Opinion Filthy lucre
Your mother was right. If you touch money, you must wash your hands
Currency notes are crawling with bugs — at least 78 species, mostly fungi, are flourishing in this rich habitat, steaming luxuriantly in damp human pockets.
Money is the prime mover of almost everything, but no one had suspected it of being a disease vector that moves pathogens from host to host, or at least from pocket to pocket. No one except the South Asian mother, who always warned that money is filth. She has inflicted handwashing syndromes on her children and left them so uncomfortable about money that they are ambivalent about making it.
But now, a study by the Institute of Genomics and Integrative Biology has found that Mother was right. Currency notes are crawling with bugs — at least 78 species, mostly fungi, are flourishing in this rich habitat, steaming luxuriantly in damp human pockets. Of course, the evidence is not conclusive since the study only searched for the DNA fingerprint of pathogens. It only proves that the rupee notes examined had come into contact with those pathogens. It does not necessarily mean that they were capable of causing an infection. Indeed, they could have been attenuated by age, sunlight or a number of other factors, including the odd cosmic ray wandering in from deep space.

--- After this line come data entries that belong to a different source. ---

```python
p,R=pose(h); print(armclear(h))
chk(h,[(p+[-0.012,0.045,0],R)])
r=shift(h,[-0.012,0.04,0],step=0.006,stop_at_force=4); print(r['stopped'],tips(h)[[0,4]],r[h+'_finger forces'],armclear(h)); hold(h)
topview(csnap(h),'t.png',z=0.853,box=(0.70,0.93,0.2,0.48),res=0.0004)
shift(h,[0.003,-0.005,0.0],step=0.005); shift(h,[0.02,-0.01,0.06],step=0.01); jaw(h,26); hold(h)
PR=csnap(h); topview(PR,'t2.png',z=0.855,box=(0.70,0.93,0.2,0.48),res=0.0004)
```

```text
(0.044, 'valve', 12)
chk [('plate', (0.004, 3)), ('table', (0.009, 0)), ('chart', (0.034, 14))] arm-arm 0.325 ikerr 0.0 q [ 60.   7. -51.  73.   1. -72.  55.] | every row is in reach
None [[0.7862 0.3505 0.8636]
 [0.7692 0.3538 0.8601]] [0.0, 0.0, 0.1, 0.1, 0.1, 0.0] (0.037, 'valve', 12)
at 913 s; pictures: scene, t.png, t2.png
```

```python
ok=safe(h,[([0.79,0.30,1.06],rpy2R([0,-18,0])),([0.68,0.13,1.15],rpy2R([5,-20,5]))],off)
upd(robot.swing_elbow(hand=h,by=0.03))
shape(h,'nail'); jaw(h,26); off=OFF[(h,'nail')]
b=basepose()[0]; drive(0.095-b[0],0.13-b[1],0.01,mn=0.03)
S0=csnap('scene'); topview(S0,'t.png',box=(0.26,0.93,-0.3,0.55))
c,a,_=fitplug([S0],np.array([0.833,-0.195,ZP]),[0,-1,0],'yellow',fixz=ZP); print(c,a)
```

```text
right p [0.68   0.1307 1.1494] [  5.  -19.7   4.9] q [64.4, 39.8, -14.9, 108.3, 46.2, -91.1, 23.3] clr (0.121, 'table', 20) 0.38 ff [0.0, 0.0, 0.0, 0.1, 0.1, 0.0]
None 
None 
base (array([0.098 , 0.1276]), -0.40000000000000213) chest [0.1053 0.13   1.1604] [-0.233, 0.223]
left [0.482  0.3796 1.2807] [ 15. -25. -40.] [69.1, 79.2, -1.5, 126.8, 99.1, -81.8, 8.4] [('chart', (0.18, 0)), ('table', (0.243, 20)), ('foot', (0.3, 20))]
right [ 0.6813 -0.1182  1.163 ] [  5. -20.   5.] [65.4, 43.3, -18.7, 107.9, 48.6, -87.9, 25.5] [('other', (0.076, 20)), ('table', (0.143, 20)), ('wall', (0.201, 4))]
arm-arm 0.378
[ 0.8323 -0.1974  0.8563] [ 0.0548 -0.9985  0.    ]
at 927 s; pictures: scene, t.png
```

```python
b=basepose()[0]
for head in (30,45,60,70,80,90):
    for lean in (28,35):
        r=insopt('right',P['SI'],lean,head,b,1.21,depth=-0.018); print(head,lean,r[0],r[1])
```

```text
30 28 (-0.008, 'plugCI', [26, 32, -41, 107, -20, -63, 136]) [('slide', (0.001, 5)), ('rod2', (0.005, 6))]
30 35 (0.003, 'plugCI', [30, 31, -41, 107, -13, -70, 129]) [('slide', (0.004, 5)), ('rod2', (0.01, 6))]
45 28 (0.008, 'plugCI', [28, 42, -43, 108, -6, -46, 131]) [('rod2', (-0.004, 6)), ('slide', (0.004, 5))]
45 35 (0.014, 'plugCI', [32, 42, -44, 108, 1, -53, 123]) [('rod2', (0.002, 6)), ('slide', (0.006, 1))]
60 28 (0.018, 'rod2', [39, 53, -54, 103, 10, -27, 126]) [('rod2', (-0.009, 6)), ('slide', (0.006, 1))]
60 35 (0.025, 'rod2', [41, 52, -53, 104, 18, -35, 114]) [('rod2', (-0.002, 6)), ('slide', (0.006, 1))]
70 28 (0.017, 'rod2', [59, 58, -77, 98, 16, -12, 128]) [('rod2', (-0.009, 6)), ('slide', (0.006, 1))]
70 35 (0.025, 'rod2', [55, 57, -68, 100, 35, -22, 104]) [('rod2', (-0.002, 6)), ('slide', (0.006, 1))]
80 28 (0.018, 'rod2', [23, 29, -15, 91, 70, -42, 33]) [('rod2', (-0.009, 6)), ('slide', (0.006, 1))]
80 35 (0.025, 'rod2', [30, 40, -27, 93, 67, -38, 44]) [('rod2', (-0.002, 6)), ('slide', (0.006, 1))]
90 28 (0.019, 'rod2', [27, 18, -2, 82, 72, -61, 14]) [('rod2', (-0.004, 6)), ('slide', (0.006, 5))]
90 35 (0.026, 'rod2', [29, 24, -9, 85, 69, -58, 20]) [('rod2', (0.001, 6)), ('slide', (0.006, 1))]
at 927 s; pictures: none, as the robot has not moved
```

The possibilities for further research are interesting. Is black money dirtier than white money, and is blood money altogether disgusting? Do societies with a preference for cash exhibit higher rates of morbidity and mortality? How long does it take for a freshly printed note to be tainted by crass commerce? But then, these questions may soon recede into the pages of economic history as the Reserve Bank of India prepares to launch its own research project, with Arun Jaitley rooting strongly for it. It proposes to flood five cities with a billion Rs 10 notes made of synthetic polymer. Now, that would give plastic money a whole new meaning, and give the bugs something new to adapt to.